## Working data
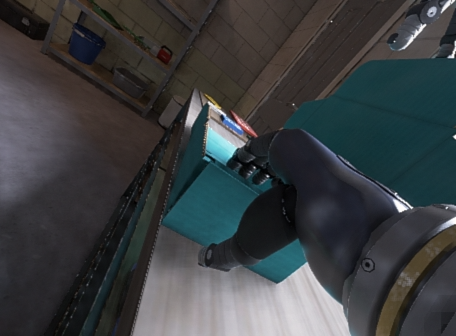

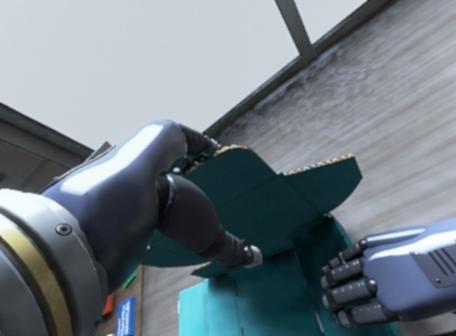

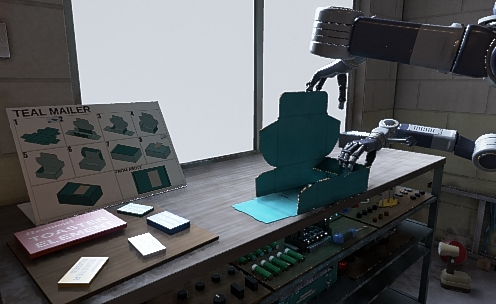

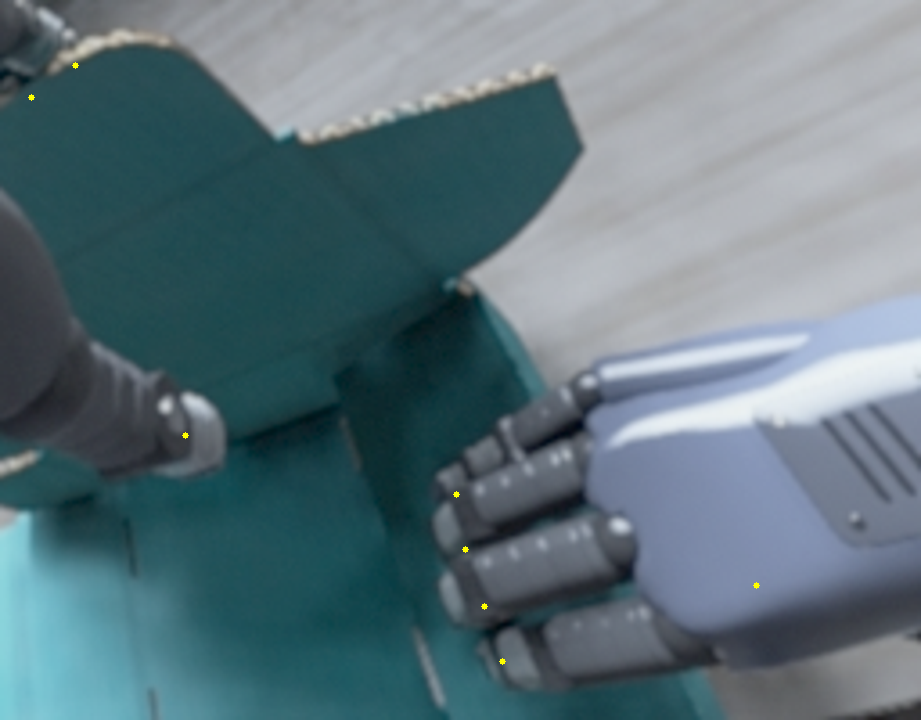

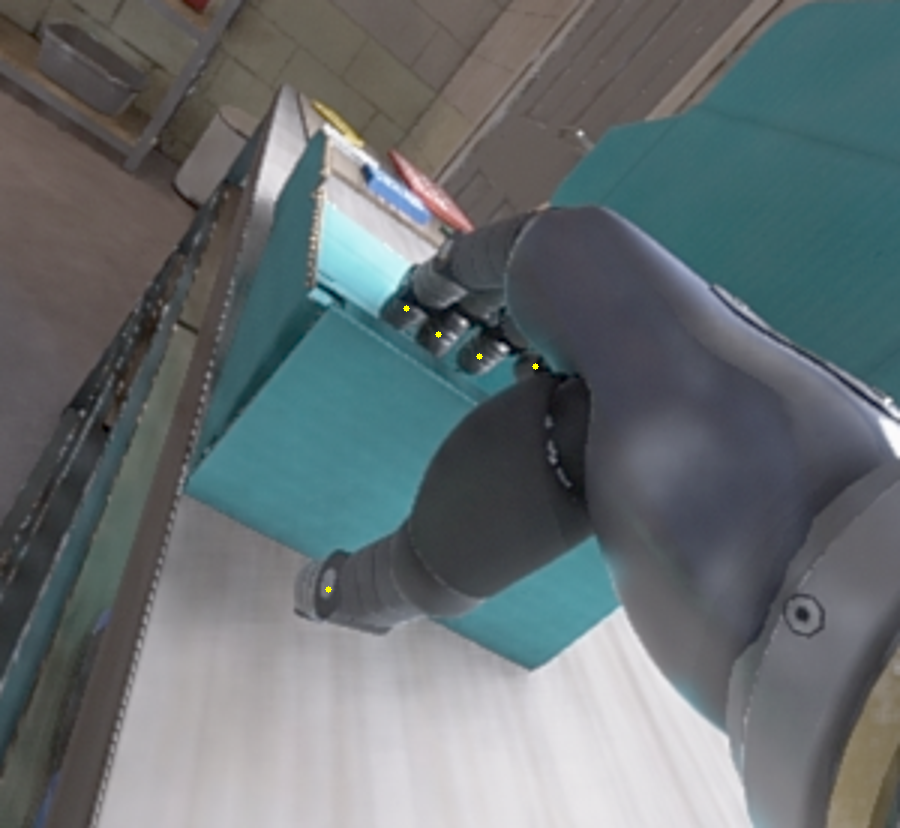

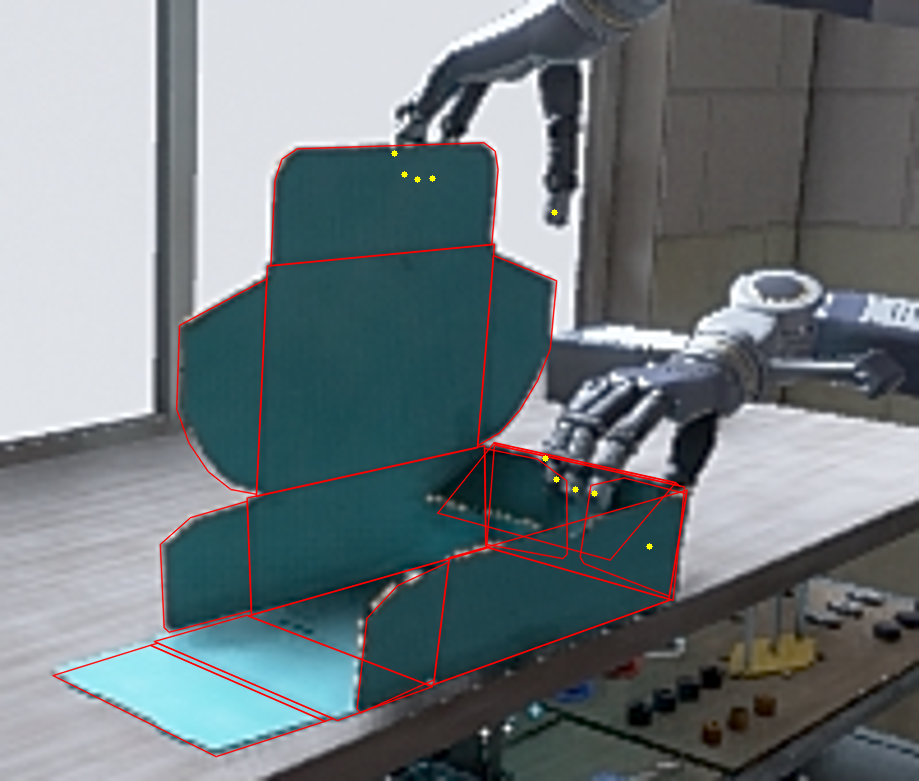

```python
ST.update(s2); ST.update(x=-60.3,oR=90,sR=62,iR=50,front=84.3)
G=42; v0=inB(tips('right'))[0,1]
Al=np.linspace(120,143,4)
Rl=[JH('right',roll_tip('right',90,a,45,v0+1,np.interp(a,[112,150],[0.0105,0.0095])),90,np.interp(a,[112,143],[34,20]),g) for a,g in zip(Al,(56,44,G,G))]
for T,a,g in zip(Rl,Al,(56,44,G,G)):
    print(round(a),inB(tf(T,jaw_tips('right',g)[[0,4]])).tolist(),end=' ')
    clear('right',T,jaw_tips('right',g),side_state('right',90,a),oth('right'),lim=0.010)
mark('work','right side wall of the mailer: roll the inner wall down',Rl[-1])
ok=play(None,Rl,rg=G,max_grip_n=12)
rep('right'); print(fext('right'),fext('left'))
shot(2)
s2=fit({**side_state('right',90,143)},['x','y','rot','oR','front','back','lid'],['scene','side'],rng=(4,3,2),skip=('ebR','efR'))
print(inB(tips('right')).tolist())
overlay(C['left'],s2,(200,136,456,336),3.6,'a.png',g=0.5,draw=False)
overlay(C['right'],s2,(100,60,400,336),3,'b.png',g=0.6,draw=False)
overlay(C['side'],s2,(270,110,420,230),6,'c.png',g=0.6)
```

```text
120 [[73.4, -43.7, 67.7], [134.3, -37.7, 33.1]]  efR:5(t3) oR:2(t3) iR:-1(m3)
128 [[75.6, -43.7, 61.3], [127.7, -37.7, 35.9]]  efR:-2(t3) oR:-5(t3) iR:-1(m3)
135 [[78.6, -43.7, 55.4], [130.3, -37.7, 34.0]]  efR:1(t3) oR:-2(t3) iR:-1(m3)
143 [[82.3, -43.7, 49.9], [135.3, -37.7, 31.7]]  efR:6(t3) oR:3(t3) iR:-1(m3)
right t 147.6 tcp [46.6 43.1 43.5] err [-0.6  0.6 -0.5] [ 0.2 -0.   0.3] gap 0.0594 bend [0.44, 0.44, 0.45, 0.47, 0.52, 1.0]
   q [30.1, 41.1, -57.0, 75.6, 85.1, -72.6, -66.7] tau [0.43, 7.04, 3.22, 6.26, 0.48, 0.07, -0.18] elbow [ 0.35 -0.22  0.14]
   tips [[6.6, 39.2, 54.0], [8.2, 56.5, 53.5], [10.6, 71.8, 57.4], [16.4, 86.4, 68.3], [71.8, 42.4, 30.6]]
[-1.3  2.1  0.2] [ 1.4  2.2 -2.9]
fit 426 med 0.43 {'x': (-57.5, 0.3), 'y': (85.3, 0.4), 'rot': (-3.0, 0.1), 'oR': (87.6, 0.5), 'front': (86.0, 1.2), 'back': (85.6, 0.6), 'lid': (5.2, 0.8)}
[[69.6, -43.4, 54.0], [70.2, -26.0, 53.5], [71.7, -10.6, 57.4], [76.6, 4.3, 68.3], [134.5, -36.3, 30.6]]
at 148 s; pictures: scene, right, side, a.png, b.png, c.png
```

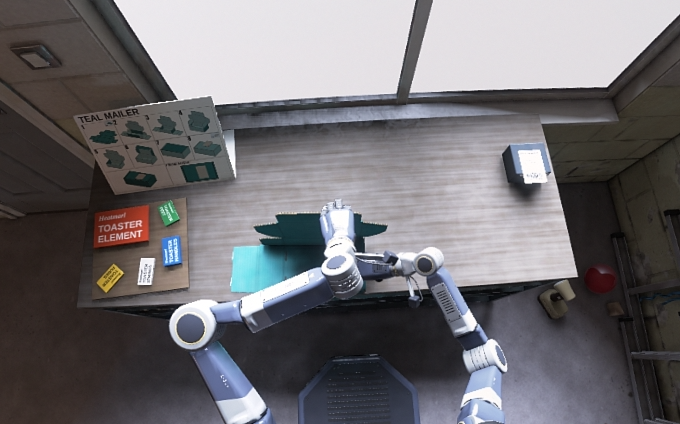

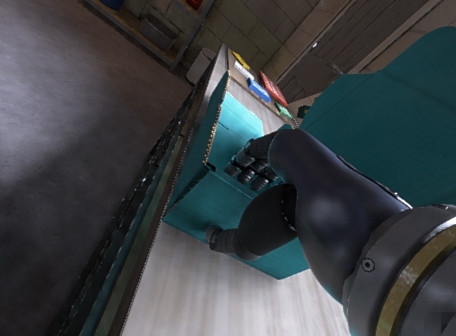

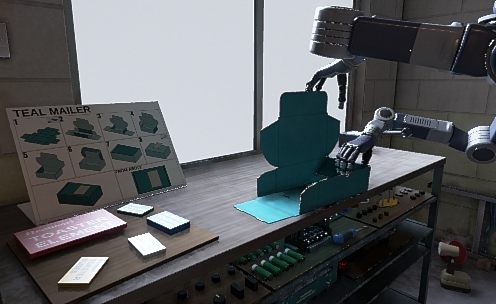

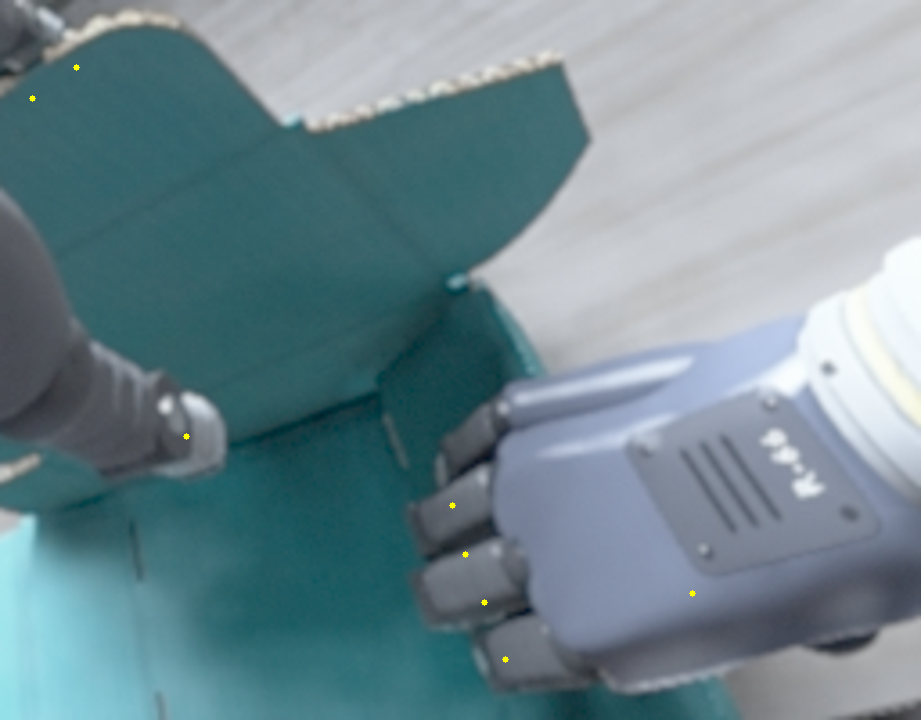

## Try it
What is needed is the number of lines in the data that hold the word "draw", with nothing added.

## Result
2